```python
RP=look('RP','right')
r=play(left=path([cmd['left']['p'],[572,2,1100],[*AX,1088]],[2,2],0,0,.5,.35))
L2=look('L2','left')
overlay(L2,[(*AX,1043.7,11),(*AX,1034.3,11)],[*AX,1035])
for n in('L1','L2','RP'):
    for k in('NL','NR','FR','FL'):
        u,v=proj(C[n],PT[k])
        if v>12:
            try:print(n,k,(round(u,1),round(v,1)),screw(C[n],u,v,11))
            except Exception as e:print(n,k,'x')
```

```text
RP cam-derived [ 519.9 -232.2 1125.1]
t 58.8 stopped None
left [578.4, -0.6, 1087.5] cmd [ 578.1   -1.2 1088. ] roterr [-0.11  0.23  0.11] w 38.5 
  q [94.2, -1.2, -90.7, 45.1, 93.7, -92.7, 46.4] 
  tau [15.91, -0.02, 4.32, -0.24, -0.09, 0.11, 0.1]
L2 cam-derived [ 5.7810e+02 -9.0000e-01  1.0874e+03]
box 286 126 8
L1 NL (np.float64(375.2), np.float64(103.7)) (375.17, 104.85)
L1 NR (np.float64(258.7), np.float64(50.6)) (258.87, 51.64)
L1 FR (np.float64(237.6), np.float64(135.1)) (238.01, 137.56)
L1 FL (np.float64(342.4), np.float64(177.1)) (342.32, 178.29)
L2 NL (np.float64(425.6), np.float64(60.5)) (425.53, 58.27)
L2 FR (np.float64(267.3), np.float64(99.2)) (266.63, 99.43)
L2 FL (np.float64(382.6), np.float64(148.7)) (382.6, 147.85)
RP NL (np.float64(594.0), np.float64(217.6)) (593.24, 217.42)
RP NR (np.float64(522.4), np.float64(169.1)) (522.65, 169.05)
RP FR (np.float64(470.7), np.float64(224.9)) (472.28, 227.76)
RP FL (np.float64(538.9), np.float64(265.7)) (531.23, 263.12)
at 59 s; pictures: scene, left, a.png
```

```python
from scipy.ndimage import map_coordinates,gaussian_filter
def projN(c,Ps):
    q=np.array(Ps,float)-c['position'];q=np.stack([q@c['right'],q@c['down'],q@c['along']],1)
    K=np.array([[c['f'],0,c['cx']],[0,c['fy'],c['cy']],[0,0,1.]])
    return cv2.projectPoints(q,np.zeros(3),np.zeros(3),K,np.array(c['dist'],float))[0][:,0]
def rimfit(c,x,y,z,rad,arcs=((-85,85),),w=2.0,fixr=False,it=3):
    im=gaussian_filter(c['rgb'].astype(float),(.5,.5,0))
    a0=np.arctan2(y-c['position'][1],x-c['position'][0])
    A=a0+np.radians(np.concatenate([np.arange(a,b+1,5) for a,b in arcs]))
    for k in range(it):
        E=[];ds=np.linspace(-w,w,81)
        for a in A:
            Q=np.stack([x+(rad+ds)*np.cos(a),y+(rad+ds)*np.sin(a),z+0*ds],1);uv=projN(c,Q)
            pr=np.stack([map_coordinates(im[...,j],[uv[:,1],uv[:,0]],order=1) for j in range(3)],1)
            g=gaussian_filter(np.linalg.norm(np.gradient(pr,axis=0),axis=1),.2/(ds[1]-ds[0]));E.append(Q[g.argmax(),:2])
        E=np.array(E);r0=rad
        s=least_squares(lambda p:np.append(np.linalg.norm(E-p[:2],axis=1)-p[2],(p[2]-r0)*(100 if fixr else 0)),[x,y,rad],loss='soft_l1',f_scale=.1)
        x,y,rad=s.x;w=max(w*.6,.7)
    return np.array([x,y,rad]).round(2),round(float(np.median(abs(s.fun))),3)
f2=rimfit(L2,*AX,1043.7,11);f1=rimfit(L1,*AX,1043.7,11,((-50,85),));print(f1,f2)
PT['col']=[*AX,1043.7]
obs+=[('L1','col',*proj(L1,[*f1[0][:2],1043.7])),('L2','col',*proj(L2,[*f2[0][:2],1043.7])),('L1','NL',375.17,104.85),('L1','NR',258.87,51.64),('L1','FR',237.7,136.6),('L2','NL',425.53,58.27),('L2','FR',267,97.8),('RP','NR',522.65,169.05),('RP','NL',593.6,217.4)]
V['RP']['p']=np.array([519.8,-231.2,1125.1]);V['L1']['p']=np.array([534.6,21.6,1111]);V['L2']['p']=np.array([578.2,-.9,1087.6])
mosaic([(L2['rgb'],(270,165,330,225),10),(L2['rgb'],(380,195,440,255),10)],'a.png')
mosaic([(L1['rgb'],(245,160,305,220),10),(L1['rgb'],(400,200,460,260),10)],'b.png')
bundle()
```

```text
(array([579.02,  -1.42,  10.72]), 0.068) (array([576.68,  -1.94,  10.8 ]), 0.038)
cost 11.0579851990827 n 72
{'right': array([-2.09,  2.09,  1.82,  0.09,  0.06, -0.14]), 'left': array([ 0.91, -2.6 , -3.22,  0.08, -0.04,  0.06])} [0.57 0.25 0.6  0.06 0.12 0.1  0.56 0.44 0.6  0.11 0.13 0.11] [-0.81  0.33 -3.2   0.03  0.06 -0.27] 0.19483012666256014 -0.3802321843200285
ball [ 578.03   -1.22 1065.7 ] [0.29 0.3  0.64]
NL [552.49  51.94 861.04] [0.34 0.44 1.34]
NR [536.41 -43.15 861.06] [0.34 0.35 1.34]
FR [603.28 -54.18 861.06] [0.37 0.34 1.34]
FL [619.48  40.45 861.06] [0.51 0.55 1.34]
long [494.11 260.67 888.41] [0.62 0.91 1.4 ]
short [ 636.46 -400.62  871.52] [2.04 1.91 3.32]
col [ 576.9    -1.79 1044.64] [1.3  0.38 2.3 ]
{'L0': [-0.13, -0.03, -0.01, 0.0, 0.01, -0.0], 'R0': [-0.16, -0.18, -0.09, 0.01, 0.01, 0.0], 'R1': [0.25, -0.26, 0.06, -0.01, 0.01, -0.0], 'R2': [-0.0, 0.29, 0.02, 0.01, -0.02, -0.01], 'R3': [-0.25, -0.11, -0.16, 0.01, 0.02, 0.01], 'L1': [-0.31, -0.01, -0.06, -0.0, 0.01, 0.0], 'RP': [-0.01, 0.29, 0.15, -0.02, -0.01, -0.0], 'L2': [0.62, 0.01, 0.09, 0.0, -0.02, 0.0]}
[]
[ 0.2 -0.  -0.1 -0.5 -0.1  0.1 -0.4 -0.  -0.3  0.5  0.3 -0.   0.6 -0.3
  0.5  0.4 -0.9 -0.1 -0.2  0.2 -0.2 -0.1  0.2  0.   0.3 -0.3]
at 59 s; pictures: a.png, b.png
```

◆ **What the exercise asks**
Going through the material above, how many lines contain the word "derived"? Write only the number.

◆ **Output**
2